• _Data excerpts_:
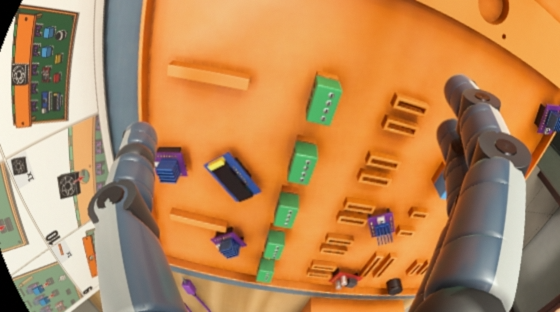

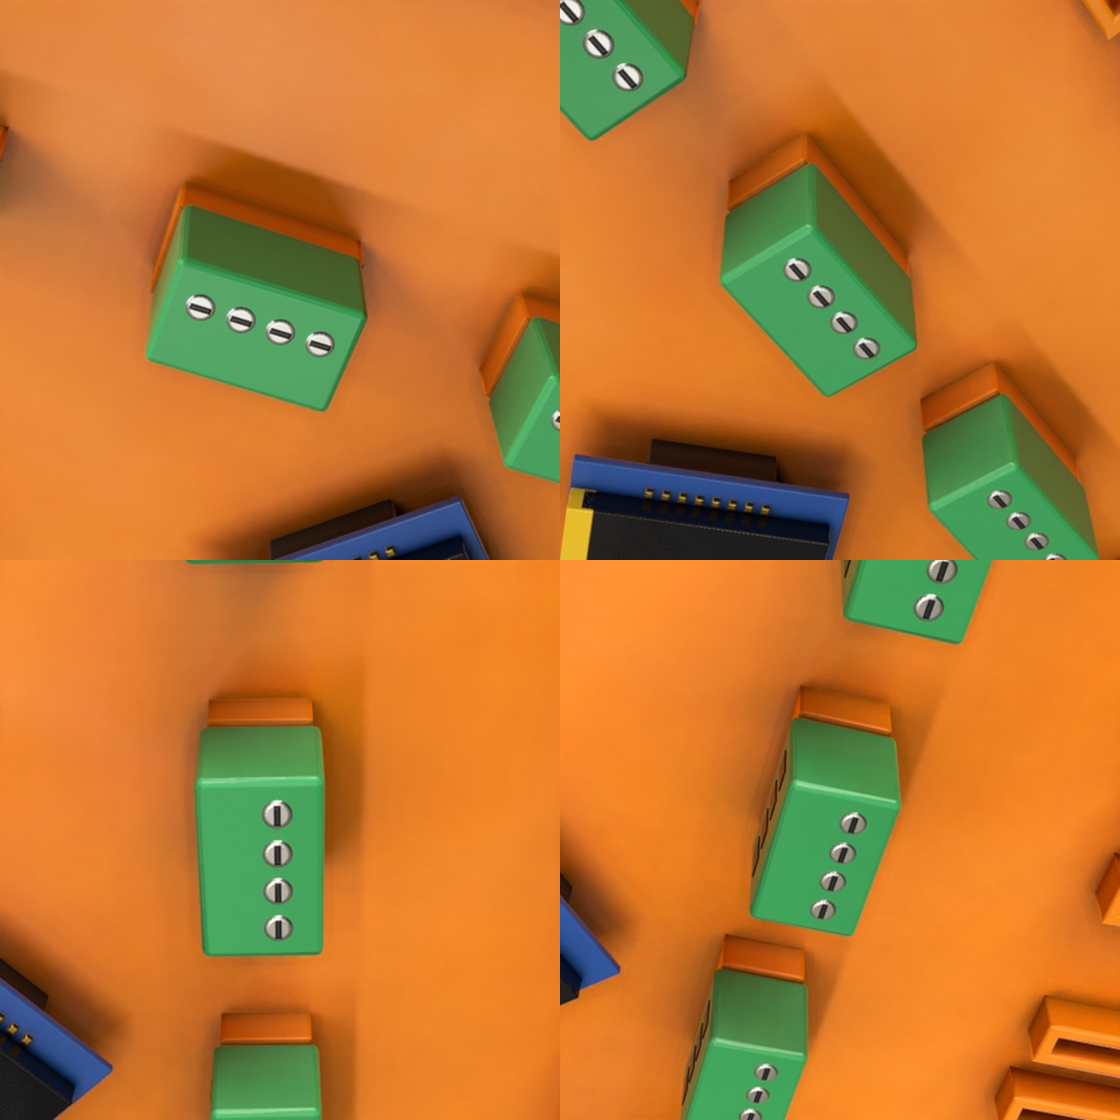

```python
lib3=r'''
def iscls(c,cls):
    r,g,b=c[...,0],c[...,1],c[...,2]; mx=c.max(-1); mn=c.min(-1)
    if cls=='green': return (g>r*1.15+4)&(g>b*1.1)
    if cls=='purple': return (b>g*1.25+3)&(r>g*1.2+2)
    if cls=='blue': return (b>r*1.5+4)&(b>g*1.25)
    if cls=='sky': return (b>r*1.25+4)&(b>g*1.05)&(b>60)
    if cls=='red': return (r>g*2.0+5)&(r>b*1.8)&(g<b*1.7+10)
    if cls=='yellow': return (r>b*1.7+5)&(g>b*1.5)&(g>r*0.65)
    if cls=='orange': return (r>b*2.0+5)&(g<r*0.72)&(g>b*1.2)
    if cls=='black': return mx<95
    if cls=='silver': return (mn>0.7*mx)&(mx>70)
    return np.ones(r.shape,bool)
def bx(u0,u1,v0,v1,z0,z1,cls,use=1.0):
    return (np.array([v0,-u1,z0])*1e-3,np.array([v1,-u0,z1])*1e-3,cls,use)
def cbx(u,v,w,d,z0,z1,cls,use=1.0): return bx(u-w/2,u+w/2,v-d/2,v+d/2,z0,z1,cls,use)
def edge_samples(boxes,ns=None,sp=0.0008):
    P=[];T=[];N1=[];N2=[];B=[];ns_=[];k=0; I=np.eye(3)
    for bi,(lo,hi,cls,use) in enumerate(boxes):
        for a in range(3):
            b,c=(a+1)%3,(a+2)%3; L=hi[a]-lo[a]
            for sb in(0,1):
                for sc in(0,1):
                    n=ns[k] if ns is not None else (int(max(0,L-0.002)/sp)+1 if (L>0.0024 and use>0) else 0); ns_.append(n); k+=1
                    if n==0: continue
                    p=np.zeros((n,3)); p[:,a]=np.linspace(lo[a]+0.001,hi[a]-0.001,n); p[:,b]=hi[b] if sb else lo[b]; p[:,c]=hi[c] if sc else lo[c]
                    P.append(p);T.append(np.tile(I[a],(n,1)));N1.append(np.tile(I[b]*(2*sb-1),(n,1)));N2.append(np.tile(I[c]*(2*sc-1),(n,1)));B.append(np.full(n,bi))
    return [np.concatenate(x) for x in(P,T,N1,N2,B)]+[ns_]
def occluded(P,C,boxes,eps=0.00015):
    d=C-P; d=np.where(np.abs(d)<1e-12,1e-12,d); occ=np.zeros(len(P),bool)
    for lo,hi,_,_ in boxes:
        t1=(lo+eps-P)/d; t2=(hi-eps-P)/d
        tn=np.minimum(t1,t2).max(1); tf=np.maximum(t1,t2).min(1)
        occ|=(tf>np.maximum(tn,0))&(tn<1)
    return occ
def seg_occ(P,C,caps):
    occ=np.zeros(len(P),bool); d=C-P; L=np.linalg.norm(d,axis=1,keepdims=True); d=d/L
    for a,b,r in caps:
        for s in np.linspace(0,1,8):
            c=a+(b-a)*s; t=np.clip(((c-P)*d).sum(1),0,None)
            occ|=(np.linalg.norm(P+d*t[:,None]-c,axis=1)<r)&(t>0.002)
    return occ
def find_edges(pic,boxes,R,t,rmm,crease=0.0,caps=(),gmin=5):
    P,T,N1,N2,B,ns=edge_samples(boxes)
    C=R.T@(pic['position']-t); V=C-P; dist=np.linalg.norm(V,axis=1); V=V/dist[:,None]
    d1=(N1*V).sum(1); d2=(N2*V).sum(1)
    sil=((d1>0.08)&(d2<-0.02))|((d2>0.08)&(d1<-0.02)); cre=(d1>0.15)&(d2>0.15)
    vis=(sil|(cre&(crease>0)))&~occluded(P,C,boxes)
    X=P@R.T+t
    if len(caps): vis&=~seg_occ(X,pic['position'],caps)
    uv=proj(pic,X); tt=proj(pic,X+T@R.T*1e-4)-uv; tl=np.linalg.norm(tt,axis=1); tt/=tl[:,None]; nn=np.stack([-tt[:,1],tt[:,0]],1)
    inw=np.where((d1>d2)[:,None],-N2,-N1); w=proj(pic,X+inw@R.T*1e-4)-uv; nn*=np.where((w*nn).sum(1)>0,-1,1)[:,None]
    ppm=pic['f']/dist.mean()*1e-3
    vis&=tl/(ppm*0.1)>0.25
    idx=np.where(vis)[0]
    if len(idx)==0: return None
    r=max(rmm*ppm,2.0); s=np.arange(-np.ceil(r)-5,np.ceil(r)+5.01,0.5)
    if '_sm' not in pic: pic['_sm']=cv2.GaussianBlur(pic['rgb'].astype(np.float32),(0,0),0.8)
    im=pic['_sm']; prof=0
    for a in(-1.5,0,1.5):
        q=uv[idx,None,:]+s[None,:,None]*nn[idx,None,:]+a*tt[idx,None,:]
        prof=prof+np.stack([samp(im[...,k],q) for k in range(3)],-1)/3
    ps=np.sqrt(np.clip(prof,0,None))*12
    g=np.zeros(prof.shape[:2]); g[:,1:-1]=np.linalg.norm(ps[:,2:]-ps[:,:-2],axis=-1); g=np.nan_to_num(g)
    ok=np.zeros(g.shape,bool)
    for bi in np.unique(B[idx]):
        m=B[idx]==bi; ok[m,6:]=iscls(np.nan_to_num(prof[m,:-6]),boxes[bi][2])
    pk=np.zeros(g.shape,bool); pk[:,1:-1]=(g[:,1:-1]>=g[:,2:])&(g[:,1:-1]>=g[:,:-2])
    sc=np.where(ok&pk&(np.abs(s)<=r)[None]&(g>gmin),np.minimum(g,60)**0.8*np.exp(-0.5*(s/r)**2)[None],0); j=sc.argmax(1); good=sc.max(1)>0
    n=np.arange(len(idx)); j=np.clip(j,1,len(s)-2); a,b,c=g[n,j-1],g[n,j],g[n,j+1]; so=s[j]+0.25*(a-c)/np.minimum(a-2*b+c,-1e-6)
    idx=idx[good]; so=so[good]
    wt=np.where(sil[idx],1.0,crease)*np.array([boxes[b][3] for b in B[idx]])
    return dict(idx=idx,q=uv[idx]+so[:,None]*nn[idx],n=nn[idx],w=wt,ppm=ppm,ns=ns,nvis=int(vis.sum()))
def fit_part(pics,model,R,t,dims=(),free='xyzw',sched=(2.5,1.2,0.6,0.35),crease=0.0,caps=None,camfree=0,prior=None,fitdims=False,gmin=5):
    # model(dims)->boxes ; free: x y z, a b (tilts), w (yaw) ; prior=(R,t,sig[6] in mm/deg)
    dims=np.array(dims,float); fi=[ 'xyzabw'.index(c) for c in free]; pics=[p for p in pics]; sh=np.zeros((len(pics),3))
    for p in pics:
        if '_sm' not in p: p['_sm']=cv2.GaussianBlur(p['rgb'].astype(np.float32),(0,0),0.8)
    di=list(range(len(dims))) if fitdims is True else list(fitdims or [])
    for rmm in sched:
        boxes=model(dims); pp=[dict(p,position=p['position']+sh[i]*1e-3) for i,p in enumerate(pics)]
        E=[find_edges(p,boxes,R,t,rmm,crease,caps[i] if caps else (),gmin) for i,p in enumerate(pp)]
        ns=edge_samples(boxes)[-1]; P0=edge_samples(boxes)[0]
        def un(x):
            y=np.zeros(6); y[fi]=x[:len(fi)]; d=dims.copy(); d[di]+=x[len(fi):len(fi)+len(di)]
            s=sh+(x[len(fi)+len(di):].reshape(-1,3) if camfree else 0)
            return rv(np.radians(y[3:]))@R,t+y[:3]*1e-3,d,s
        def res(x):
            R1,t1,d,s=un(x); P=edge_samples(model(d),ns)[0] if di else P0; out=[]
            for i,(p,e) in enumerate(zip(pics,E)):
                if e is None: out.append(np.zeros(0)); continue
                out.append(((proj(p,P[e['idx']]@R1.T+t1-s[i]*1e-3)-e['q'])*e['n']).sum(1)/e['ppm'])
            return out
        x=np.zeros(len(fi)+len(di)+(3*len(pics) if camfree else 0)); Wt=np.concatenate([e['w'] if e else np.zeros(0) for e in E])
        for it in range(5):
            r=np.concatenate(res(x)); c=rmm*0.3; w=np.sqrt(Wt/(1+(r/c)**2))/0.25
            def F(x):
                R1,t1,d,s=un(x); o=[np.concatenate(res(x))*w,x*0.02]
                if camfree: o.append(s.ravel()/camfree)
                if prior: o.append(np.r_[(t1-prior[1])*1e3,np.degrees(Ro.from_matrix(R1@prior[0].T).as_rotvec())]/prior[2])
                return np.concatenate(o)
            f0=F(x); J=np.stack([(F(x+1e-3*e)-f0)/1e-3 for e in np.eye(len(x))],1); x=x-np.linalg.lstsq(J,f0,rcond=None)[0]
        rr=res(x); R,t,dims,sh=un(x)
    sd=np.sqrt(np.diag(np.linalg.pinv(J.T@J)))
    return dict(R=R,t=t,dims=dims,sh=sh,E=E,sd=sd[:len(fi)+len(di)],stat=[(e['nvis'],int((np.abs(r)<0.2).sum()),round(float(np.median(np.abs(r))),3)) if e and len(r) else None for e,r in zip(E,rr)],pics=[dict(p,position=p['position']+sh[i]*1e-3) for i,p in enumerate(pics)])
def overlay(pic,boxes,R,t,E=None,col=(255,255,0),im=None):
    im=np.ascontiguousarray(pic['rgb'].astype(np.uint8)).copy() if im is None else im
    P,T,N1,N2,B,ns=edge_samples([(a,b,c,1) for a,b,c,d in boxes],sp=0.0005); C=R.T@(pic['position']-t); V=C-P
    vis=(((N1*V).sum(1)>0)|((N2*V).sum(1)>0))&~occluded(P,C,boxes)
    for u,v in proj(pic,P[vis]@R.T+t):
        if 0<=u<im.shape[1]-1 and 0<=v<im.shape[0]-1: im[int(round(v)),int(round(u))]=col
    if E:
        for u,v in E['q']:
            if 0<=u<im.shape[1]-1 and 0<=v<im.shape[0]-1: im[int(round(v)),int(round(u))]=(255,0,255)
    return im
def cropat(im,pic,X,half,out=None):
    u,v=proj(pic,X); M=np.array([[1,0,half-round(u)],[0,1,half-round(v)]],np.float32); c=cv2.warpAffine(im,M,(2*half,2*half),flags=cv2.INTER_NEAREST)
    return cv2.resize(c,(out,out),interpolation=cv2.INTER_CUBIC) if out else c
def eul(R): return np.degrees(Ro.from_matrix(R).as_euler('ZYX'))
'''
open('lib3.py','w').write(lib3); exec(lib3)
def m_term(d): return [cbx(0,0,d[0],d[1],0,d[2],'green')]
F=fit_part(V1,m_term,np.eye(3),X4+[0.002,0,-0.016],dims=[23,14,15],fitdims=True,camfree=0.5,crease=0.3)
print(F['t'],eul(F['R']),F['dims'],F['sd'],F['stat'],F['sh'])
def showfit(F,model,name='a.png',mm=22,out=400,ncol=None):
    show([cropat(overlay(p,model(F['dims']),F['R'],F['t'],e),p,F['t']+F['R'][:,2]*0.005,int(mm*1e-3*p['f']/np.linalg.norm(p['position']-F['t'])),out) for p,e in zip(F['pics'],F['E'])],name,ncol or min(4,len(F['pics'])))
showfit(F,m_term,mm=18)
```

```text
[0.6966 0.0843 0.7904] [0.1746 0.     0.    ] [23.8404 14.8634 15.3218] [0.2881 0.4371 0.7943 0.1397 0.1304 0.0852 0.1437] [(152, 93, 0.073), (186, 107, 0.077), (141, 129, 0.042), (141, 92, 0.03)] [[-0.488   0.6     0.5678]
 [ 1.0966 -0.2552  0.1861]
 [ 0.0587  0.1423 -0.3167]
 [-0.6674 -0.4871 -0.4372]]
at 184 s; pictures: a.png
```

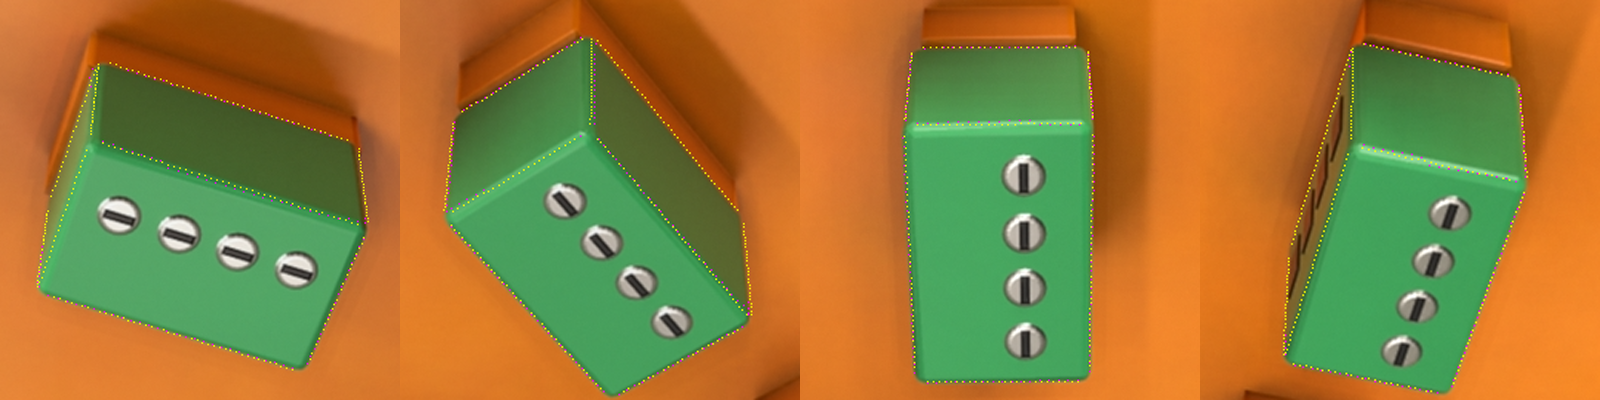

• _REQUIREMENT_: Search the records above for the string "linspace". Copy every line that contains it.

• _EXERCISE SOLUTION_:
                    p=np.zeros((n,3)); p[:,a]=np.linspace(lo[a]+0.001,hi[a]-0.001,n); p[:,b]=hi[b] if sb else lo[b]; p[:,c]=hi[c] if sc else lo[c]
        for s in np.linspace(0,1,8):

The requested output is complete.